Thème central de cette émission télévisée sur la chaîne parlementaire française «LCP»: Les bouleversements que vit le monde arabe et le cas «Algérie», sous l'intitulé «La révolte du monde arabe».

En compagnie de deux invités, dont un Egyptien, l'animateur a d'emblée relevé que les diplomaties occidentales n'avaient pas vu venir les évènements ou y avaient mal réagi, que ce soit par rapport à la Tunisie et l'Egypte. J.-P El-Kabbach a exprimé son étonnement par rapport à l'Algérie du fait qu'elle n'ait pas été «soufflée» par ce vent de révolte qui balaie le monde arabe. Ce à quoi, le ministre des Affaires étrangères Mourad Medelci a attribué cet état de fait, grosso modo, à la spécificité de chacune des situations.
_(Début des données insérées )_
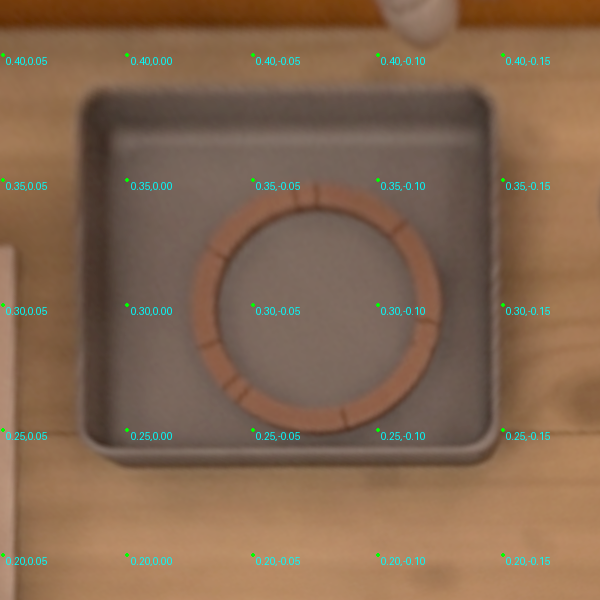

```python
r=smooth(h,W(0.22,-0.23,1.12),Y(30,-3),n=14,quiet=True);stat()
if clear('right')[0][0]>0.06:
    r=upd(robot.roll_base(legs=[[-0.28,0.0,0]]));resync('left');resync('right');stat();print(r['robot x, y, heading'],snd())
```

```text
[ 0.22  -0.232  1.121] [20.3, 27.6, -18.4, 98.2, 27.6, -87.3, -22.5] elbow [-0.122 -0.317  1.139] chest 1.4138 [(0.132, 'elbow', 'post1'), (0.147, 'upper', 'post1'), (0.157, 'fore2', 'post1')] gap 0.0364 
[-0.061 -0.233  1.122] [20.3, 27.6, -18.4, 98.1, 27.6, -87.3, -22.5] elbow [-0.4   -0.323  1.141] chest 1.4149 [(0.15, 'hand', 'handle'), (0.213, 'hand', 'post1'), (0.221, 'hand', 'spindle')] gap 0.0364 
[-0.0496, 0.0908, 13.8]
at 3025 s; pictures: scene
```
«L'exemple de l'Algérie indique bien que chacun de nos pays a sa propre rencontre avec l'Histoire?Je voudrais rappeler qu'en 1988, il y a eu un mouvement qui ressemble beaucoup au mouvement que nous avons observé en Tunisie et en Egypte. Ce sont des pays qui sont très jaloux de leur authenticité? Il indique bien la spécificité de l'Algérie», souligne M.Medelci. Chacun a sa propre perception. «L'Algérie a vécu sa révolution avant les autres, en 1988», a fait remarquer le ministre.

A l'époque, c'est un mouvement islamiste fort qui a gagné les élections, a souligné l'animateur de l'émission. Réponse du ministre : «Les islamistes ont tiré les marrons du feu. Le mouvement est né d'une situation économique tendue, on n'attendait pas la poussée de l'islamisme, a estimé M.Medelci en soulignant que «l'Algérie a fait un pas vers le libéralisme économique et politique après 1988».
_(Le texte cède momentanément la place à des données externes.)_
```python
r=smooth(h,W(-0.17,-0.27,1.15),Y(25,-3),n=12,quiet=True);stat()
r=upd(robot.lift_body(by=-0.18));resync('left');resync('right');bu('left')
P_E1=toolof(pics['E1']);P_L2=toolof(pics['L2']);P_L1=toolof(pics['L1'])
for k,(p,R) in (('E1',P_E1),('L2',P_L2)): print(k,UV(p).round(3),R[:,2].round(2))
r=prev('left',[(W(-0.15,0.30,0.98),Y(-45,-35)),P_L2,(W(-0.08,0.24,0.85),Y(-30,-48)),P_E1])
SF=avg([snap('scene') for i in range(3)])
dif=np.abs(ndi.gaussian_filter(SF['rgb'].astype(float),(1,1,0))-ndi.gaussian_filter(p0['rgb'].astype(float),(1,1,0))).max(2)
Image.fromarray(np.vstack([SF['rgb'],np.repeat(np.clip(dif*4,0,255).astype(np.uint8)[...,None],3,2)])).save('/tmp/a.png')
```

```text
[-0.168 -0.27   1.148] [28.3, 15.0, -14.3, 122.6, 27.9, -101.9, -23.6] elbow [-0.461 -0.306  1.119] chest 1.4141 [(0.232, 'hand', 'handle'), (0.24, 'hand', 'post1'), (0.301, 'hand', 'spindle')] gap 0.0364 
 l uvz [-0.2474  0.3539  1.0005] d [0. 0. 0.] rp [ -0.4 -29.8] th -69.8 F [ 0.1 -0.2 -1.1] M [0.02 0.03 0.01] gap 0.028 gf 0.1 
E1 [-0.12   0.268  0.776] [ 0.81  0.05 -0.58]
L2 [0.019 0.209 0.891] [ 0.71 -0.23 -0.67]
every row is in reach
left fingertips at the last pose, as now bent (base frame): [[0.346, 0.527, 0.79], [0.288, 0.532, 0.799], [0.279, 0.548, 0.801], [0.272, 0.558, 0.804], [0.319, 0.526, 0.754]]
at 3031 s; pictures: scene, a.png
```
Une situation post «guerre civile»

Le ministre a fait remarquer que «l'islamisme en Algérie a exploité la situation économique et politique tendue. La conjonction entre ces deux faits a créé cette colère qui est rapidement montée». Dans quelle mesure cette situation est portée par le pays, et dans quelle autre mesure, elle pourrait être inspirée par d'autres : est-ce que ce qui s'est passé en Egypte, ce serait passé au même moment, ailleurs, sans qu'il y ait d'autres facteurs déclencheurs, se sont demandé les débatteurs.

Pour l'invité égyptien, la chute de Moubarak, c'est un seul pas. Il faudra de vraies élections, de vrais leaders? En Algérie, M.Medelci, en réponse à une question sur la vie politique, a indiqué qu'il y a 27 partis, dont 21 siègent à l'APN et que sur les 21, il y a cinq à six vrais partis. En Egypte, un président de parti ne peut pas donner une conférence à l'université, a noté l'invité égyptien. Pas en Algérie. «En Algérie, nous avons plus de 60 quotidiens», a souligné M.Medelci. «Nous avons une législation qui fonctionne pour la lutte anticorruption, la presse fait état des affaires de corruption.» Qu'est-ce qui ne va pas alors, a demandé J.-P.El-Kabbach ? «Ce qui ne va pas bien, c'est d'abord que nous avons une situation en Algérie qui vient après une guerre civile qui a laissé des traces importantes dans la mémoire des Algériens», a noté le ministre algérien des Affaires étrangères? «La principale préoccupation était de retrouver la sécurité, une fois que nous avons retrouvé la sécurité, il a fallu que nous nous reconnaissions dans le regard des autres», a estimé le ministre. Et d'ajouter: «Il a fallu la réconciliation, quand nous avons eu l'un et l'autre, nous avons découvert tous les problèmes à la fois. C'est-à-dire les problèmes de la politique». Est-ce que «la réconciliation nationale a été une réponse suffisante à la guerre civile intérieure», relance le journaliste. «Je crois que c'est une réponse considérée non seulement comme suffisante mais elle est considérée également comme un exemple, comme étant une réconciliation nationale réussie», a conclu en substance M.Medelci.